Wednesday, February 28, 2007

Teach me your Paths

I now understand -- only slightly -- what David means in the Psalms when he says that he praises God at night when he lays his head down and in the morning when he arises. For the last week or so, I have been going to sleep singing praise songs in my head and awakening with them in the morning. Now this is by no choice of mine. It is not as if I have said "hey I think I will start praising the lord and I'll choose this song."

Rather, it has been one of those things where a song gets stuck in your head. Unfortunately, or fortunately, I don't know, I seem to have a bad memory and can only remember the refrains of these songs. So over and over in my head goes "blessed be the name of the lord, blessed be your glorious name," or "praise Adonai from the rising of the sun to the end of every day," etc. though this is simplicity of praise itself, I sure wish that I could remember the rest of the songs, because hey those words are good to.

But I say fortunately above, about the refrains, because it is good to come back to simplicity of prayers and praises. My morning routine consists of getting up, making coffee, feeding the cats and then going out to smoke and pray --is that heretical??? :) As I was doing the latter this morning I was thinking about my spiritual journey.

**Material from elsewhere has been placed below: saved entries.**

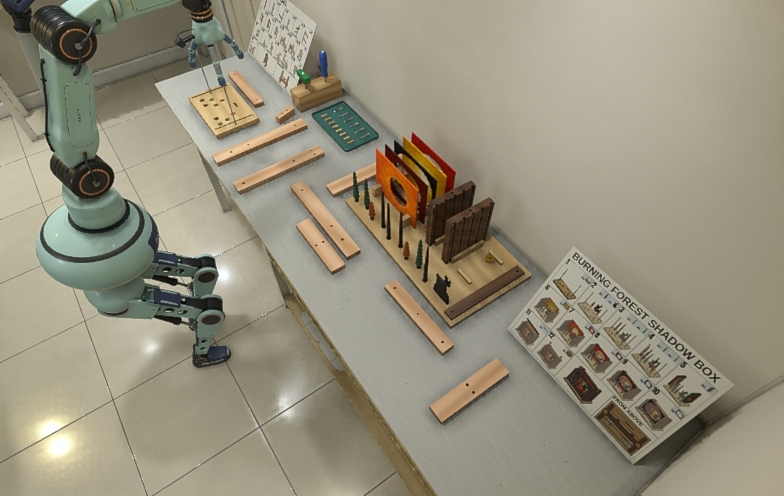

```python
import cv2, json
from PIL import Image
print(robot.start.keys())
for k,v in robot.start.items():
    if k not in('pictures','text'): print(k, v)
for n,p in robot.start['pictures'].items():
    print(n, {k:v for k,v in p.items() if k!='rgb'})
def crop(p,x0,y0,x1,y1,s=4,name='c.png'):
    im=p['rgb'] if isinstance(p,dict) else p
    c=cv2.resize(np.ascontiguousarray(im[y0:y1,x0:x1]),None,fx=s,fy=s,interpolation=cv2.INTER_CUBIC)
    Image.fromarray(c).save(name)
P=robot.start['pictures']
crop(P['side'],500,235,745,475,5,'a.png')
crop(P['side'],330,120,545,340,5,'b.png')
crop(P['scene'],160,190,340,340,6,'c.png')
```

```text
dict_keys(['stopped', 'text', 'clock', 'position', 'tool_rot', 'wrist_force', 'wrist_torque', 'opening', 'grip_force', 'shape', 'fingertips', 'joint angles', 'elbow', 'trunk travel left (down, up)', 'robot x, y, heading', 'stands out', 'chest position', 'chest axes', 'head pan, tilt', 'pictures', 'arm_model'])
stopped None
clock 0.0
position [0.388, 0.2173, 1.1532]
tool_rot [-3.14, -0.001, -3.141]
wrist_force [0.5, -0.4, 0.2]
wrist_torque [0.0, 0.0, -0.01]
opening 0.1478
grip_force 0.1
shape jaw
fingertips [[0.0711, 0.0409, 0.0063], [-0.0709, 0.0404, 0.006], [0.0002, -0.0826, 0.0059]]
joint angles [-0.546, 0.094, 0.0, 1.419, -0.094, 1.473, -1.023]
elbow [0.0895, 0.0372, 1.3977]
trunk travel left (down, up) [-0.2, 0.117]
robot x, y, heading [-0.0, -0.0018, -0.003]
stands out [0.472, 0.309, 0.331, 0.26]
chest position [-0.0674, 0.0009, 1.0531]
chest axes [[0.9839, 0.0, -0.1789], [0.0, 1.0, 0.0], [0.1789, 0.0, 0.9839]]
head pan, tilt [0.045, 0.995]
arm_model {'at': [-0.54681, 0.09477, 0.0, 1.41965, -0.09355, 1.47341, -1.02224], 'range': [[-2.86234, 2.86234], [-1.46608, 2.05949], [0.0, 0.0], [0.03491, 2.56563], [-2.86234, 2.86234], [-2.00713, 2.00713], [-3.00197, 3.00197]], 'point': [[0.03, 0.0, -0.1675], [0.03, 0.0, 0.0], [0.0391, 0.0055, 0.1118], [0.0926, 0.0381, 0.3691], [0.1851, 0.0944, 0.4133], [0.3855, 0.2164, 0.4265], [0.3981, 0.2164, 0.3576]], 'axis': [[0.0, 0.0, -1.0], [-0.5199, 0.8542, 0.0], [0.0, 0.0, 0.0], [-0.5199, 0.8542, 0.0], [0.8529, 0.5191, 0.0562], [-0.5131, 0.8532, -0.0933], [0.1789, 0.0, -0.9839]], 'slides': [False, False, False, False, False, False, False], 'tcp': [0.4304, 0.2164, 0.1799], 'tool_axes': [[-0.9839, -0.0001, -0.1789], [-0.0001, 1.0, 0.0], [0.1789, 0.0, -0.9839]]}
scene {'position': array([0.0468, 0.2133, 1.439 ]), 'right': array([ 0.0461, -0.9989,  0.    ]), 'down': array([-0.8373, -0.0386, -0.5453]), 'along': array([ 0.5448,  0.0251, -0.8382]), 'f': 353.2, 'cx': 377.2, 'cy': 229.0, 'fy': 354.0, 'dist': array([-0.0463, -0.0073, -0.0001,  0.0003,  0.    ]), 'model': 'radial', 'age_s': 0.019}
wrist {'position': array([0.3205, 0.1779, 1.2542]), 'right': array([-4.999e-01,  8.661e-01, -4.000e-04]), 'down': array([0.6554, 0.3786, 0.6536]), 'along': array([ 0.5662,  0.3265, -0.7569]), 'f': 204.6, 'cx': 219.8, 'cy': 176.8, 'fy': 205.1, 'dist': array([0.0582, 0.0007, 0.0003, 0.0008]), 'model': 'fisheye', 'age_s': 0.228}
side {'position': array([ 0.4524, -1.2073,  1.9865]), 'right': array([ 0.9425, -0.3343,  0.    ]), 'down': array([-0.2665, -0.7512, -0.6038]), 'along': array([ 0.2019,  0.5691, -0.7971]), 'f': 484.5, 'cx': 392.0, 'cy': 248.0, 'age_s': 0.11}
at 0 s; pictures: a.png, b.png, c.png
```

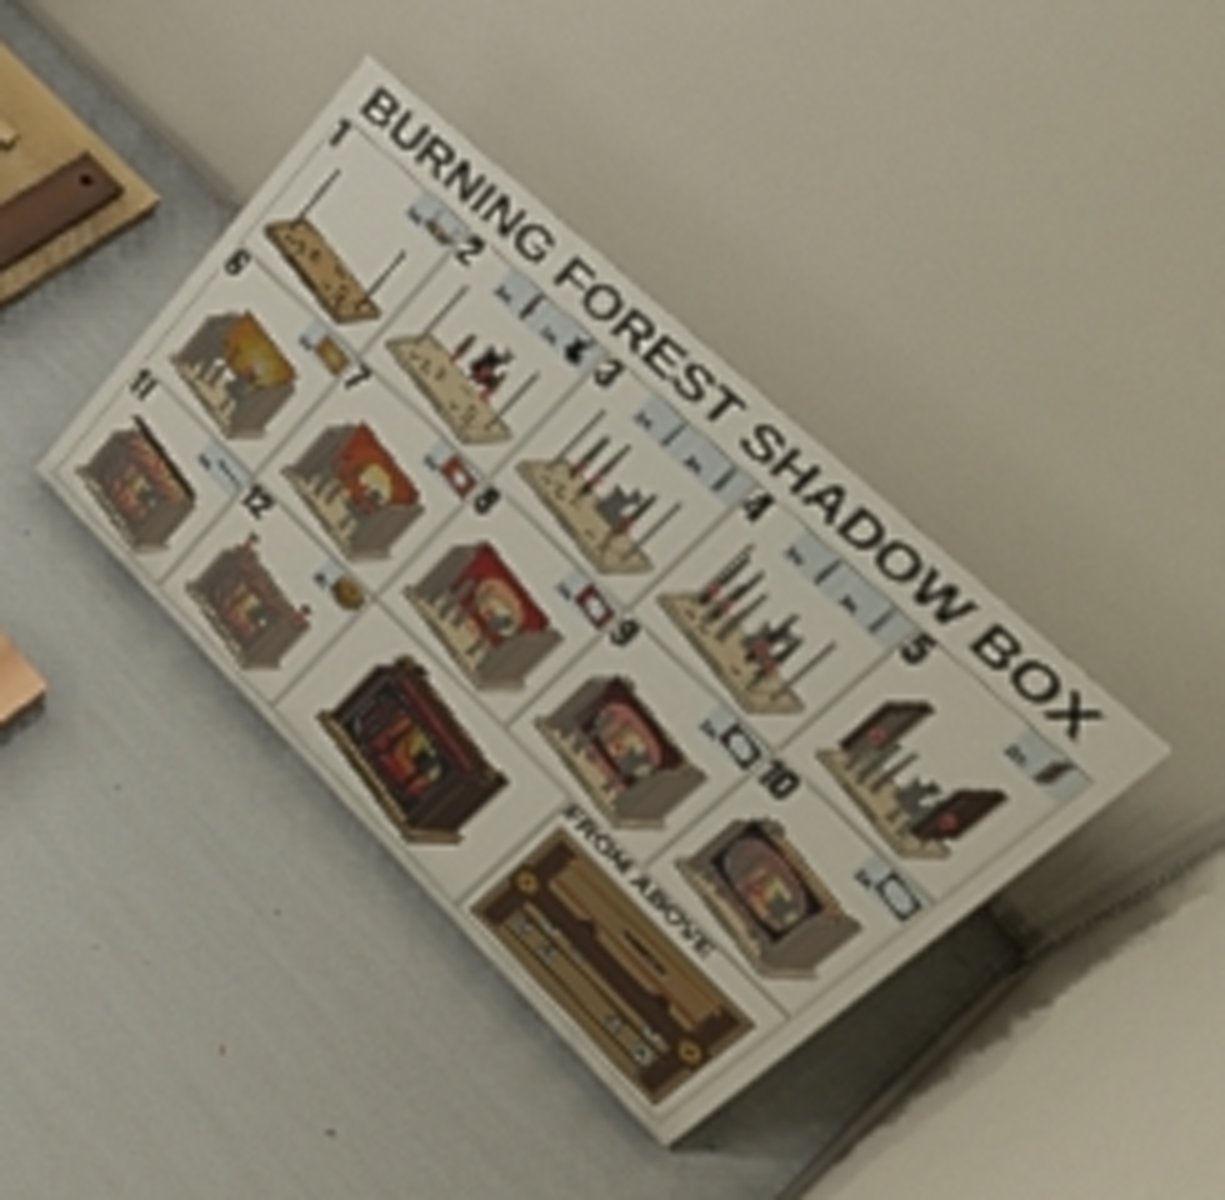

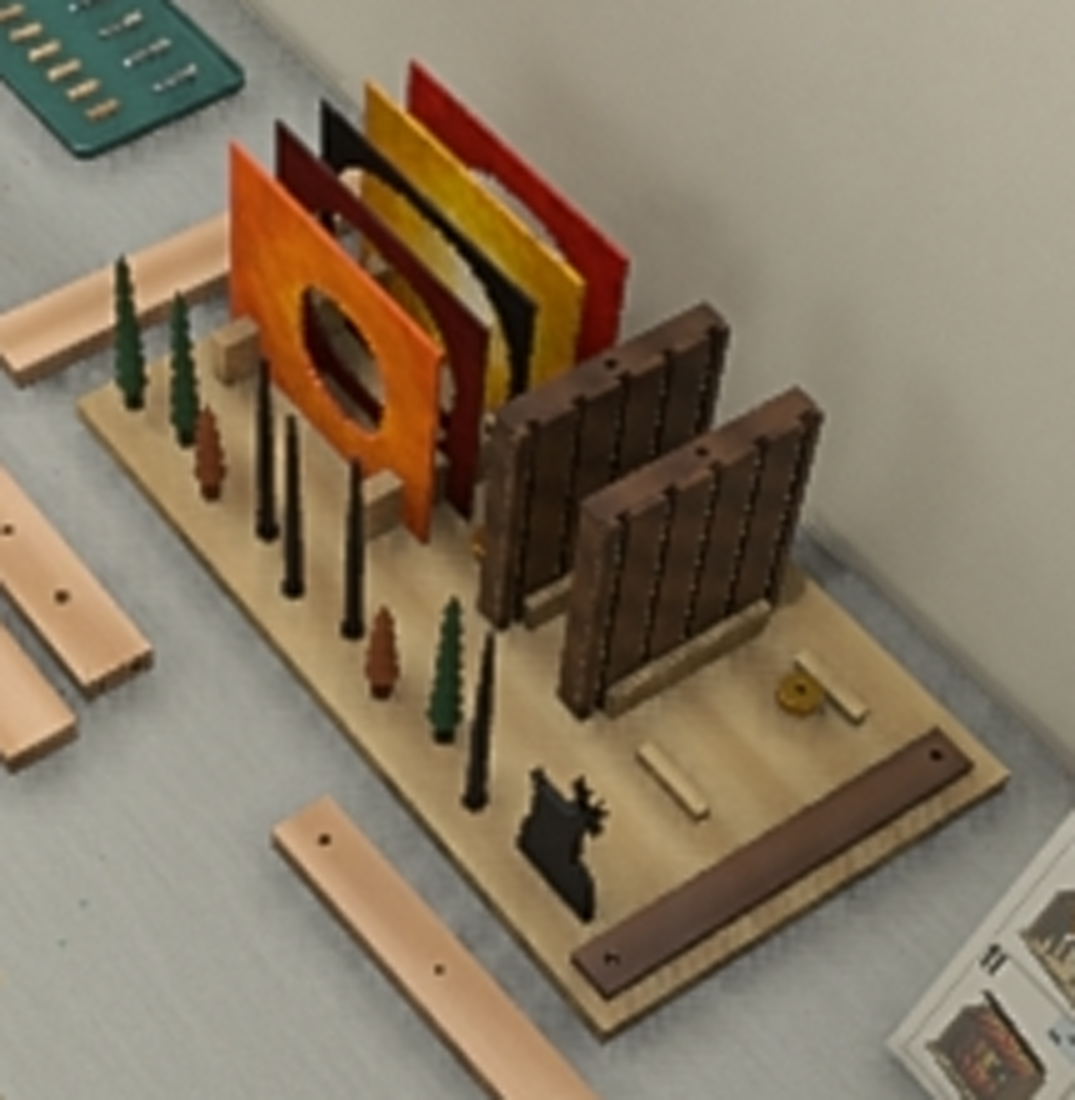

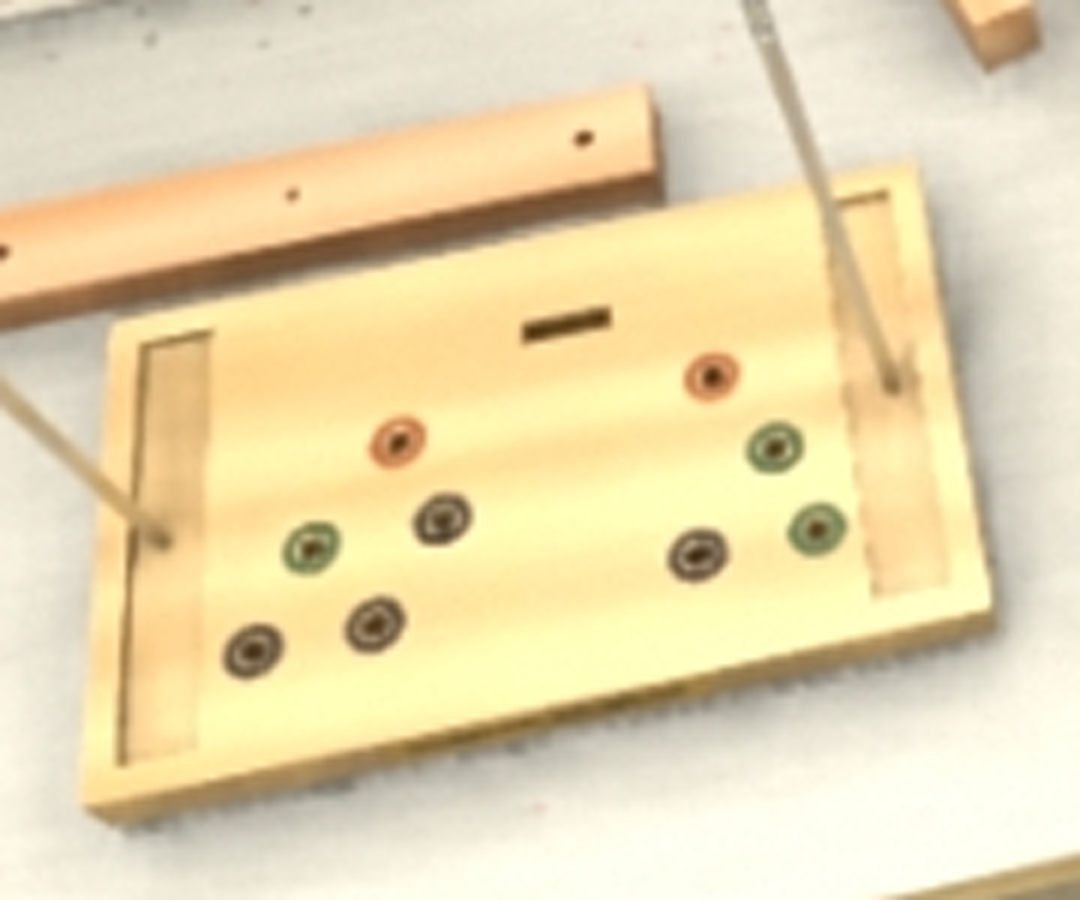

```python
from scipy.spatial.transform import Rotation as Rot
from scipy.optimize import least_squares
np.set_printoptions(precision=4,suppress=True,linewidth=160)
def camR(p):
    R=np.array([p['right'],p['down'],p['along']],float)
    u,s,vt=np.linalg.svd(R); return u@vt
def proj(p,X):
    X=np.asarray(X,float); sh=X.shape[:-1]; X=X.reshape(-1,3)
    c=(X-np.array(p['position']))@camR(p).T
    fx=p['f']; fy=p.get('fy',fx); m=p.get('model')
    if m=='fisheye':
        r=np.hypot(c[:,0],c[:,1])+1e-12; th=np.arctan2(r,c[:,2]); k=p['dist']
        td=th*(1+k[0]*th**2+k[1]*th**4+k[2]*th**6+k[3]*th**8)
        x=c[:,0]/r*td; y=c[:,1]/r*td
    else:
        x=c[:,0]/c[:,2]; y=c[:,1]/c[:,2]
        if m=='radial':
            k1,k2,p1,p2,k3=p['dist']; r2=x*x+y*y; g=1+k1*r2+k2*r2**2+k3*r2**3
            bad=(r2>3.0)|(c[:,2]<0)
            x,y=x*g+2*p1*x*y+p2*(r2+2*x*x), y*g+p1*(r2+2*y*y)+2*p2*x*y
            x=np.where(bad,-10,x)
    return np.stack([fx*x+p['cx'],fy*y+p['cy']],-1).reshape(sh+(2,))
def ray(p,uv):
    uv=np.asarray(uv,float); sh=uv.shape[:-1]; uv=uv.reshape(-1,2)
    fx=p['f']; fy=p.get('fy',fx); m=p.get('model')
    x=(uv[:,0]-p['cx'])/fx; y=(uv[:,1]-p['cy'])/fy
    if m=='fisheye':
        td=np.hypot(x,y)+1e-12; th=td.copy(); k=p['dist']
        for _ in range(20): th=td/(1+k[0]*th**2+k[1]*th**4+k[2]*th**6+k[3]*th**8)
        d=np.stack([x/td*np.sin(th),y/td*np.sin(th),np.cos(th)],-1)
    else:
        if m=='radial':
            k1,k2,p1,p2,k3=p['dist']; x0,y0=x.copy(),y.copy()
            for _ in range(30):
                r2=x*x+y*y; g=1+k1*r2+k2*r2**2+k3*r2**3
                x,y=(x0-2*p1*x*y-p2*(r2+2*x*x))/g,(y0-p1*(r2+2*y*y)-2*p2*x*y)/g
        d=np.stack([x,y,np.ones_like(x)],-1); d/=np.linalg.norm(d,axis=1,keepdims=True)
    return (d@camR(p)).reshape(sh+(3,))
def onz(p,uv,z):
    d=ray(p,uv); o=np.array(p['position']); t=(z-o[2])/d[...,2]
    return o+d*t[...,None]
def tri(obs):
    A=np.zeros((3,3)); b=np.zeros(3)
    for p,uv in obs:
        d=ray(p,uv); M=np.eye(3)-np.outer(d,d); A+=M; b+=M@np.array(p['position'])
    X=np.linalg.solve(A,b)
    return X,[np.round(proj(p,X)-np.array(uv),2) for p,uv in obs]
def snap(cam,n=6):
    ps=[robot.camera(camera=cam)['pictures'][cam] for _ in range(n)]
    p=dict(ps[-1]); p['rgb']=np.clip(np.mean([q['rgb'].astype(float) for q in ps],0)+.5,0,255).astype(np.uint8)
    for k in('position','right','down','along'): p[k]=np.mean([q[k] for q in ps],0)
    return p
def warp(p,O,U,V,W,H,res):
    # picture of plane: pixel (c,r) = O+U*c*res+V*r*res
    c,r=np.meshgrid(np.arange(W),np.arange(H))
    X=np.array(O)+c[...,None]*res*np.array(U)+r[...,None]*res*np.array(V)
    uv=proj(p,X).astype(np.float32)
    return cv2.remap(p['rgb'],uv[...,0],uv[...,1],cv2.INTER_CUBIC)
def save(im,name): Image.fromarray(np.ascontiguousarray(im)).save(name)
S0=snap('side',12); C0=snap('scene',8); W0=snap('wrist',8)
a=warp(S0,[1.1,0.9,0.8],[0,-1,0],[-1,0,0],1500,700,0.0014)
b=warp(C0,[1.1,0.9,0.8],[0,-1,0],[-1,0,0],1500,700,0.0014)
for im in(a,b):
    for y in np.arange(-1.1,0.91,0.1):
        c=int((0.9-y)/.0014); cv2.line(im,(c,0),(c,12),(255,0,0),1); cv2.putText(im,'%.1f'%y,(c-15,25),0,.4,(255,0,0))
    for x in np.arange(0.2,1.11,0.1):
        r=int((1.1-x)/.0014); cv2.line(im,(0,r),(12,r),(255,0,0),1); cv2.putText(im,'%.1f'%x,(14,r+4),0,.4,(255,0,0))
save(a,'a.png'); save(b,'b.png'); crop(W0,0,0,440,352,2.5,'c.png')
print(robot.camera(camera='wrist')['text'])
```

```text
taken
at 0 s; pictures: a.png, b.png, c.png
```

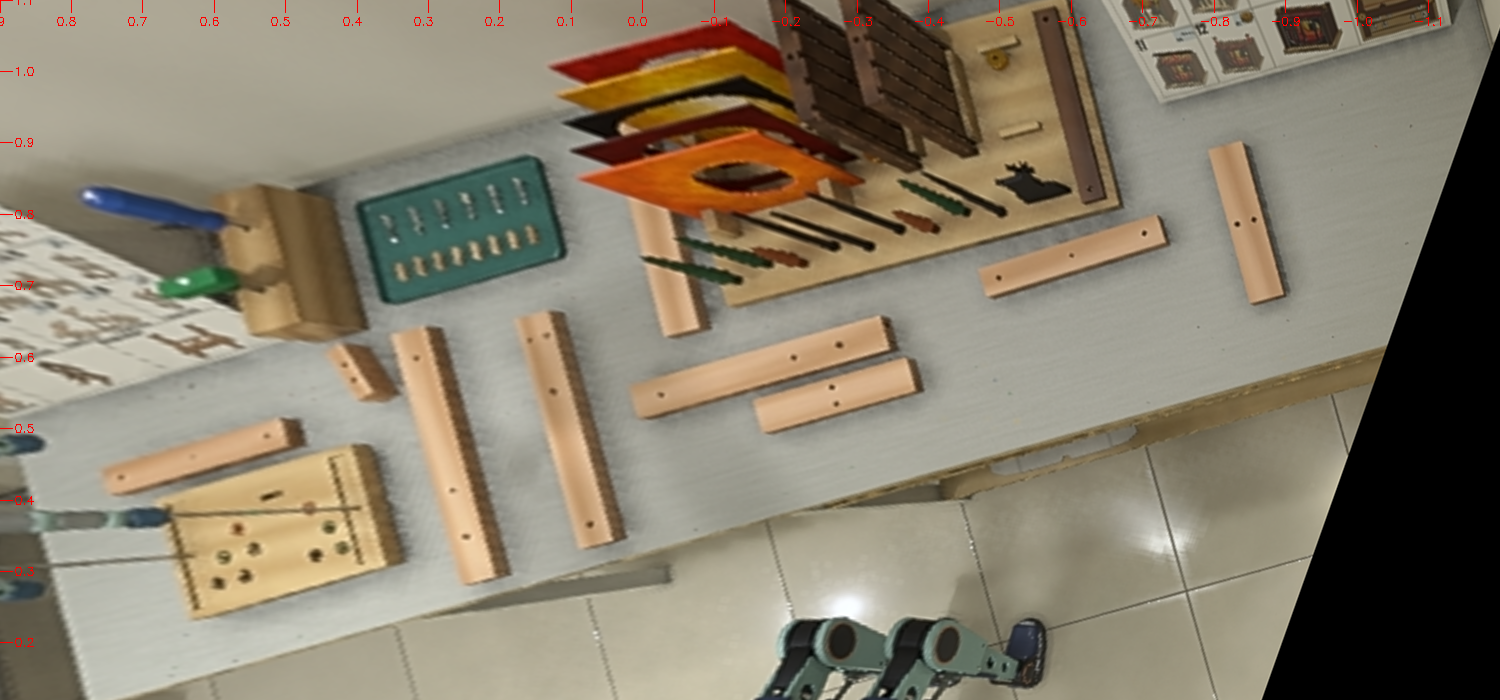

It has been a long and interesting journey. Last week as I was filling out a form to become a member in our church (mainly so that I could vote that women can be deacons) I was asked when I "accepted Jesus Christ as my Saviour." It took me back to a picture I have in my head of my sister and I sitting opposite each other on a swing set sometime in 1979. She was 5 and I was 3. She led me to God right there and then. And that is where the journey began.

In the last ten years my journey has been an interesting one. God would insistently tap me on the shoulder (or beat me over the head, one or the other) until I turned to him: then my whole heart, my whole being was striving towards him. For a while. And then I would slowly turn away and take back every thing I had given to him. This has been cyclical and I truly want it to stop. So my prayer -- lifted on the smoke offering of tobacco (come on guys I'm joking here) -- was that God would keep me on his path, and teach me to stay in his will. I knew that I had read a psalm specifically about that last week so I wanted to go find it and study it some more. I did (psalm 143), but before that I found this:

4Make me know Your ways, O LORD; Teach me Your paths. 5Lead me in Your truth and teach me, For You are the God of my salvation; For You I wait all the day. 6Remember, O LORD, Your compassion and Your lovingkindnesses, For they have been from of old. 7Do not remember the sins of my youth or my transgressions; According to Your lovingkindness remember me, For Your goodness' sake, O LORD. 8Good and upright is the LORD; Therefore He instructs sinners in the way. 9He leads the humble in justice, And He teaches the humble His way. 10All the paths of the LORD are lovingkindness and truth To those who keep His covenant and His testimonies. 11For Your name's sake, O LORD, Pardon my iniquity, for it is great.

Psalm 25

And that folks is my prayer for today

1 comment:

Amy said...

Who knew we'd both turn into theological nerds, Bro?? You a real one, me a wanna-be.

I appreciate you so much, Brad. As you embrace again the gift of relationship with God, I pray continued clarity, trust and awe in the depts of the Divine's love for you.